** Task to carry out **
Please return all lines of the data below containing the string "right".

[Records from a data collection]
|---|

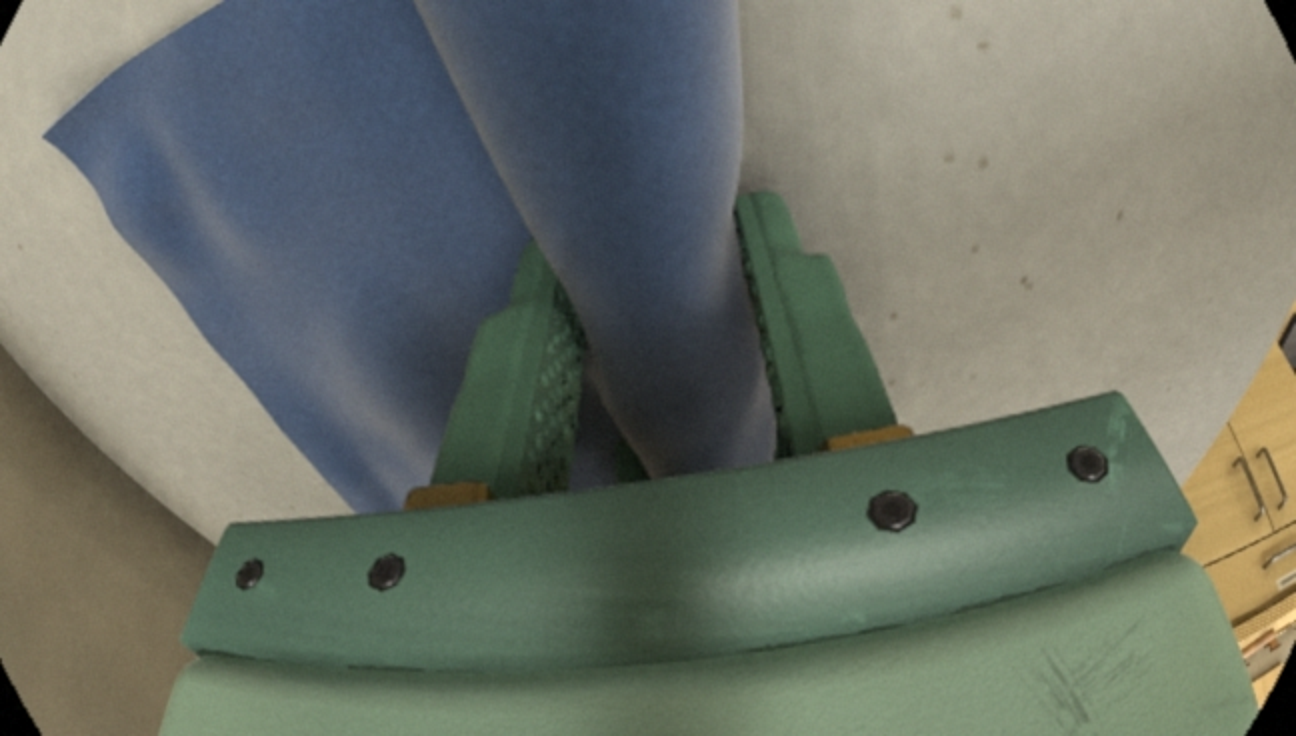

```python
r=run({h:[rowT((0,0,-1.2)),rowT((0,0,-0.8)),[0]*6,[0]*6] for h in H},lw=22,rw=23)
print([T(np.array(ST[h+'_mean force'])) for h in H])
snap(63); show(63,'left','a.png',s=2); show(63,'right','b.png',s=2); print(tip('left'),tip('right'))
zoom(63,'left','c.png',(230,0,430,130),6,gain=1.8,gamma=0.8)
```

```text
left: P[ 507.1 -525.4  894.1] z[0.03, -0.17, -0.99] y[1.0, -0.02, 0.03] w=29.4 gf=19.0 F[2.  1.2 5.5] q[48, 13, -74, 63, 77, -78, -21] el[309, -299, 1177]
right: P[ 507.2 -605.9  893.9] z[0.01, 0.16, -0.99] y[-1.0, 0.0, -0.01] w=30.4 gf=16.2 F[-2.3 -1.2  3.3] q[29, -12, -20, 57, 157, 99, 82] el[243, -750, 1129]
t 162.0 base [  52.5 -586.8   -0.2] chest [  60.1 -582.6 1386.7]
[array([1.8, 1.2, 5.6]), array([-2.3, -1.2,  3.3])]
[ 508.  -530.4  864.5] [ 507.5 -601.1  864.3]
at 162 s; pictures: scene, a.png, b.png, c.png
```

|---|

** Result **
snap(63); show(63,'left','a.png',s=2); show(63,'right','b.png',s=2); print(tip('left'),tip('right'))
right: P[ 507.2 -605.9  893.9] z[0.01, 0.16, -0.99] y[-1.0, 0.0, -0.01] w=30.4 gf=16.2 F[-2.3 -1.2  3.3] q[29, -12, -20, 57, 157, 99, 82] el[243, -750, 1129]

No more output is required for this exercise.